Member of the Massachusetts Turnpike Authority Board of Directors
- In office September 2005 – October 2009

Personal details
- Born: August 3, 1960 (age 66) Boston Massachusetts
- Party: Republican
- Education: University of Massachusetts Amherst, BBA, BA

= Mary Z. Connaughton =

American politician

Mary Zarrilli Connaughton (born Mary Gina Zarrilli August 3, 1960 in Boston, Massachusetts) is a former board member of the Massachusetts Turnpike Authority. Connaughton was a candidate for Massachusetts Auditor in 2010.

==Political career==
Connaughton started her political career in 2004 as a Republican candidate for state representative in the Seventh Middlesex District of Massachusetts. She lost that open-seat race to then Ashland School Board member Tom Sannicandro.

In September 2005, Connaughton was appointed by Governor Mitt Romney to the board of the Massachusetts Turnpike Authority. There, Connaughton has gained notoriety as an anti-toll activist for her area, but wanted higher tolls for Boston and Western Massachusetts, appearing on numerous television and radio programs to discuss issues pertaining to the Turnpike.

In January 2010, Connaughton announced the commencement of her campaign for Massachusetts State Auditor as the Republican candidate. The seat was to be vacated by Joe DeNucci (D), who announced he would retire at the end of his term. She challenged Suzanne Bump (D), the former Secretary of Labor and Workforce Development under Governor Deval Patrick (D), for the Auditor's position. Bump ultimately won the election by a narrow margin.

MA Auditor 2010 Election Results
Bump, Suzanne Dem 992,680 49%
Connaughton, Mary GOP 944,475 46%
Fortune, Nat Grn 105,965 5%

==Professional background==
Connaughton is currently the COO and Director of Government Transparency of Pioneer Institute in Boston. She was a partner in the business development firm of Ascentage Group (formerly Henniker River Group) and an adjunct accounting instructor at Framingham State College. Additionally, she served on the Massachusetts Commission on Judicial Conduct.

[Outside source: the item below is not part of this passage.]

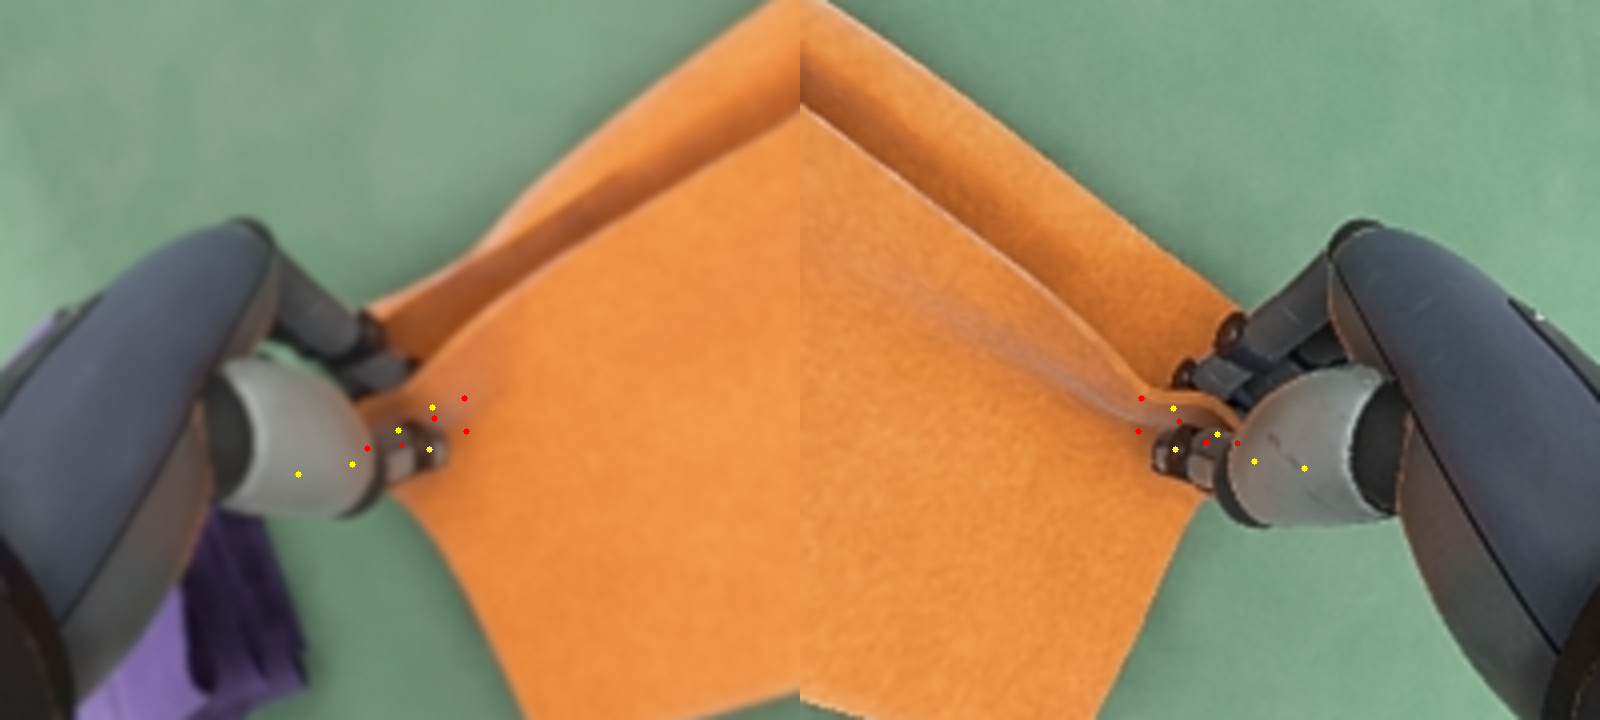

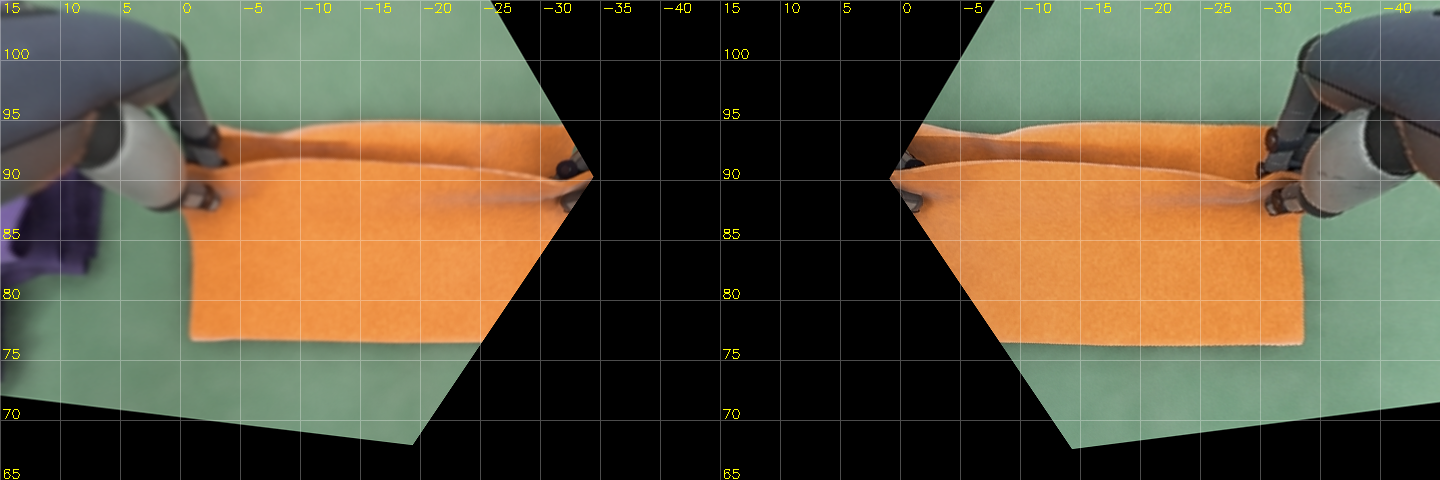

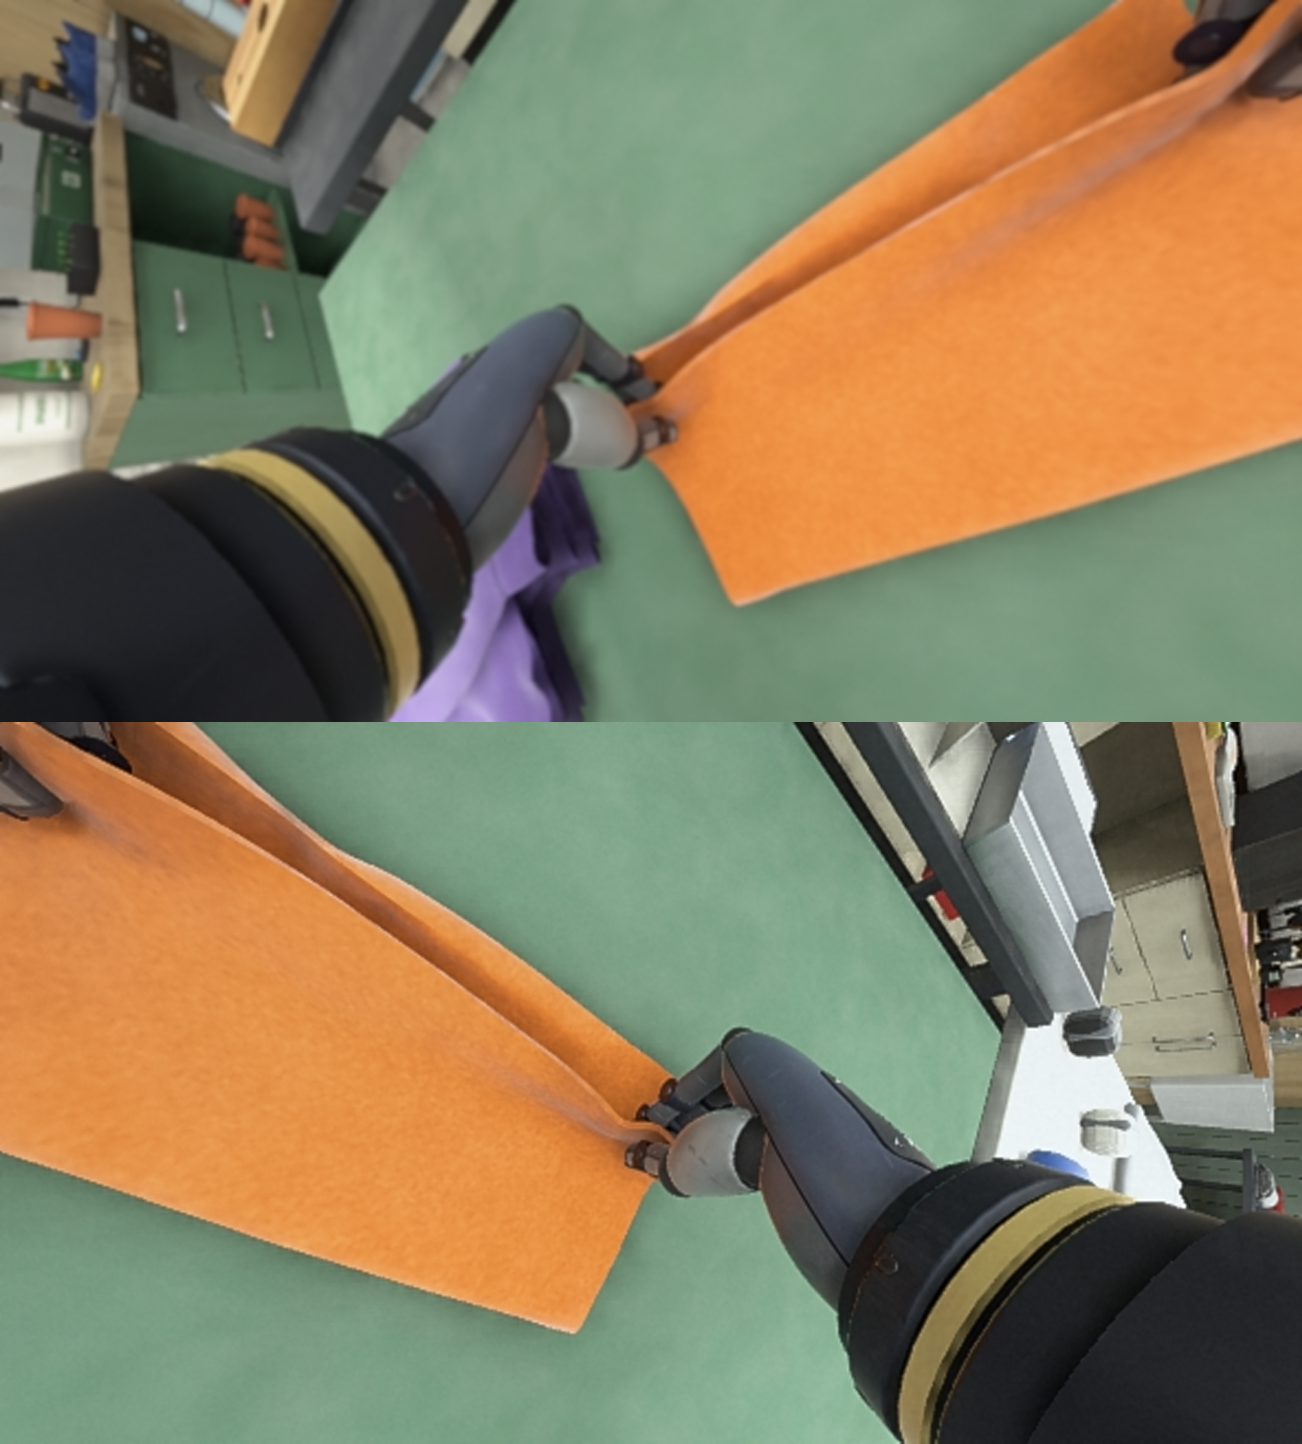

Connaughton held the position of senior manager on the audit staff of Ernst and Young in the Entrepreneurial Services division and was Chief Financial Officer of the Massachusetts Lottery. Her other experience includes working as a financial consultant/CPA both independently and for a local firm and being chief financial officer of a privately held company. She was previously vice-chair of the Framingham Finance Committee and served on the board of directors of Commonwealth Corporation.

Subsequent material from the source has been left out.